The collapse of Enron led to a transformation in the way American companies are held to account for their accounts. The Sarbanes-Oxley Act introduced new legal responsibilities on company directors and created a legislatively backed regulator with teeth. In contrast, the UK persisted with a form of self regulation. Until now.
The recent reviews of the audit system by the UK Competition and Markets Authority (CMA), the Kingman Review of the Financial Reporting Council and the House of Commons Business, Energy and Industrial Strategy Committee are major steps towards filling that gap and boosting accountability. But they also include a range of measures to change the way the market works.
This kind of potentially transformational programme has the ability to address systemic failings, but if it is not designed in the right way it could just as easily miss the mark, or even make things worse.
Fortunately there are decades of research into what works and what doesn’t in audit regulation. Unfortunately, the CMA does not seem to have paid as much attention to that evidence as it should have.
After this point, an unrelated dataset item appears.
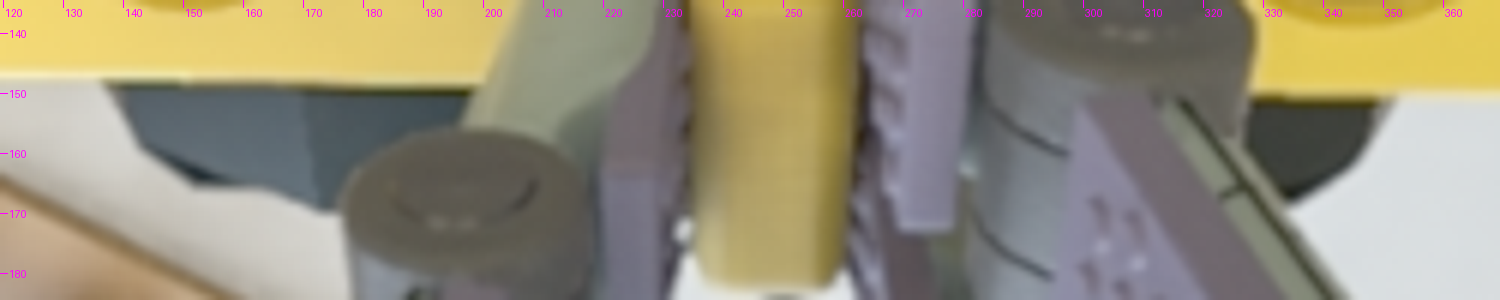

The CMA is right to look at the way the big four combine audit services with advisory offers to clients. There is a strong case for preventing auditors offering consultancy services to the same corporation they audit– a position some of the accounting firms have adopted. What is riskier is proposals to split the accounting firms into separately managed organisations or even break them up. This proposal is at odds with existing research which convincingly shows that audit quality is enhanced when accounting firms offer both audit and advice services. It is common practice for audit firms to borrow expertise from their advisory branches if very complex audit problems arise. Arguably, it will be impossible for audit firms to develop the same level of expertise in audit-only firms as present in their advisory service departments.
Similarly, proposals for double audits miss what the evidence tells us. There is, in fact, evidence that voluntary joint audits can be effective in driving up quality. The evidence -albeit scant- for mandatory joint audits is the opposite – as one firm has the potential to free-ride on the work of the other.
The CMA review of the market provides many true elements, and the Kingman review’s proposals may strengthen oversight and regulation. However, many of the proposals the CMA put forward seem to ignore results in the audit literature. That research points to three steps that could be considered.
First, research shows that companies enhance their access to the capital market funding if they have their financial statements voluntarily audited. This occurs as voluntary audits allow companies to differentiate themselves from companies that dispense with being audited; they suffer downgrades to their credit ratings because avoiding an audit sends a negative signal and removes its assurance value. In the current system, companies that must have their financial statements audited are less able to emit such a signal.
Second, there is potential to go further around the responsibility of companies. Research shows that after it became compulsory for companies in the USA to state that their accounting information systems works orderly, the quality of these systems have improved, which reduces the risk of auditors making mistakes.
Third, it is important that regulators make sure that the audit committee, rather than the executive committee, take the lead in appointing auditors and managing audit engagements. Research shows that the quality of financial statements improves if non-executives get more actively involved in the work the auditor performs.
Stepping back from the specific policy approach, it is also important to consider what outcome we are trying to achieve.
If society indeed requires that accounting professionals are not allowed to make mistakes, society will have to be prepared to pay a much higher assurance fee than it currently pays. For instance, Shell payed in 2014 an audit fee that amounts to 0.01% of total Sales to have its financial statements audited. The current fee structure is based on the assumption that society is willing to pay less than an audit providing full certainty (which cannot be achieved anyhow) would require.
The alternative to driving towards zero error is to come at the issue from both ends: policy to drive up quality and education to improve comprehension of what an audit means. Within an audit, many numbers are forward looking (e.g. fair values) and are therefore accurate within a range, rather than that precisely capturing a precise number. While technology will shift this over time, audits are based on samples of data and examine numbers that are uncertain by nature so can never catch every error. If society doesn’t recognise those parameters, and instead expect that auditors achieve 100% accurateness, we are condemning our policy makers to inevitable and perpetual failure whatever they propose.
Jan Bouwens is professor of accounting at the University of Amsterdam and research fellow at Cambridge University Judge Business School.